Al pensar en lo que supone el trumpismo, me acuerdo del libro ‘El poder de las sectas’, en el que el periodista Pepe Rodríguez describía ya en los años noventa los mecanismos de estos grupos. Los miembros de las sectas se aglutinan alrededor de unas creencias que “tienen su faceta positiva al actuar como encauzadoras y aglutinadoras de voluntades individuales en torno a proyectos colectivos” y “convertirse en contenedoras y aliviadoras de las tensiones, frustraciones y miedos cotidianos de los humanos”. Estas creencias son vertebradas y explotadas por sujetos alfa, “detentadores de todas las soluciones y de todas las respuestas, ya que, en definitiva, a ellos se atribuye el ser la causa y el efecto de la fenomenología que los hizo necesarios”. En ese sentido, Trump ha conseguido explotar las ansiedades de una gran parte de la ciudadanía ante el cambio cultural y las incertidumbres económicas, prometiendo cambios milagrosos resumidos en ideas sencillas: la construcción de un muro fronterizo que frene la inmigración desde México y “hacer América grande otra vez”.
El resultado es que esos ciudadanos no creen en el Partido Republicano: creen en Trump. Una encuesta de YouGov de finales de diciembre mostraba que en caso de discrepancia entre Trump y su formación política, una abrumadora mayoría de votantes republicanos se alinearía con Trump sin importar de qué asunto se tratase.
Y eso es lo verdaderamente preocupante: en el culto a Trump, se han ido suprimiendo progresivamente el pensamiento racional y la capacidad crítica, sustituyéndolos por las emociones en bruto. No se trata solo de la exposición a unas narrativas propias y a la creación de una burbuja informativa estanca, que tan bien ha explicado el corresponsal de El Confidencial en Nueva York Argemino Barro con su metáfora sobre la Sala 2 de cine donde se proyecta una película completamente diferente. Allí se considera a los periodistas ‘enemigos del pueblo’, y los espectadores reciben un mensaje opuesto al de los consumidores de prensa tradicional. Pero hay más elementos: la creciente concurrencia entre las bases trumpistas y los movimientos anticiencia, la penetración del pensamiento conspiranoide, la alteración cognitiva y los sesgos provocados por la polarización.

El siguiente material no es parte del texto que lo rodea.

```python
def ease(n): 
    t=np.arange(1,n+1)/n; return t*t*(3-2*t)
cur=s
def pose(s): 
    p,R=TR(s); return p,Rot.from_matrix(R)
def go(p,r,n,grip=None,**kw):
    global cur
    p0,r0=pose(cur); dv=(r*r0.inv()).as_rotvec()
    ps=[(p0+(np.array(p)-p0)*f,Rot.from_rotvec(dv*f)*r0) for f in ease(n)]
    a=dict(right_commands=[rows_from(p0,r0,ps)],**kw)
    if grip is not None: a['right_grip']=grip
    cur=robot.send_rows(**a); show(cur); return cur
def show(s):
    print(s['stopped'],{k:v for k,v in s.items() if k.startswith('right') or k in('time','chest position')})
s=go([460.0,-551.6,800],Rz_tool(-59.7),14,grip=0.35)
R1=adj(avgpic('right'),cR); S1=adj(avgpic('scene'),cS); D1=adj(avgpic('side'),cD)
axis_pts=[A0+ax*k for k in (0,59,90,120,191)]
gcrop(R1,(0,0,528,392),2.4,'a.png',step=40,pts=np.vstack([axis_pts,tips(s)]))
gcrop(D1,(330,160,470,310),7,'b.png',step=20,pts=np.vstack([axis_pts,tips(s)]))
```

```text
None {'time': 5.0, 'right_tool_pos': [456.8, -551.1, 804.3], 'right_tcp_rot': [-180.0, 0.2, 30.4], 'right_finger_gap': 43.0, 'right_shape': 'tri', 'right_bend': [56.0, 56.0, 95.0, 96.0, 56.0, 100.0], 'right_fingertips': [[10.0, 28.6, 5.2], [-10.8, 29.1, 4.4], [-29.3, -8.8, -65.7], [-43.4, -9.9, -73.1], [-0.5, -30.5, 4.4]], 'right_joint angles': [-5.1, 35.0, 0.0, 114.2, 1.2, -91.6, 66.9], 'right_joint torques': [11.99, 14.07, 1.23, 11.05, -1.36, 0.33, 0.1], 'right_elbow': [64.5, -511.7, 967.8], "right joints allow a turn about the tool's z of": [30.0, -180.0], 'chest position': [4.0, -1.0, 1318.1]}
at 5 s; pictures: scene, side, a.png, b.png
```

Porque el problema es que el trumpismo no es un programa político. Pese al entusiasmo que despierta entre algunos sectores políticos en otros países, Trump no quiere defender una ideología: a Trump lo único que le interesa es el propio Trump. Algo que han ido descubriendo por las malas aquellos que hipotecaron su capital político para apoyar a su presidente, solo para ver cómo este azuzaba a sus seguidores en su contra si consideraba que aquellos no habían sido suficientemente ‘leales’, como les ha sucedido a sus antiguos secretarios de Defensa H.R. McMaster y James Mattis, su exsecretario de Estado Rex Tillerson, el propio Steve Bannon o, más recientemente, el líder de la mayoría republicana en el Senado, Mitch McConnell, o el fiscal general, William Barr. En consecuencia, al Partido Republicano le sucede como a las víctimas de ‘sexting’ que tras haber enviado la primera foto comprometedora no pueden evitar el chantaje posterior y acaban por someterse a los deseos de su abusador.
Ahora que la marea se está volviendo irremediablemente en contra de Trump (como no puede ser de otro modo tras los sucesos de ayer), muchos republicanos se llevan las manos a la cabeza y rompen definitivamente con el todavía presidente. El viceasesor de Seguridad Nacional, Matt Pottinger, ha dimitido, y ha sido seguida por una cascada de renuncias. De los 12 senadores que habían anunciado su resistencia a confirmar a Biden como presidente, cinco se han echado atrás, presumiblemente asustados ante las posibles consecuencias de todo lo que está sucediendo.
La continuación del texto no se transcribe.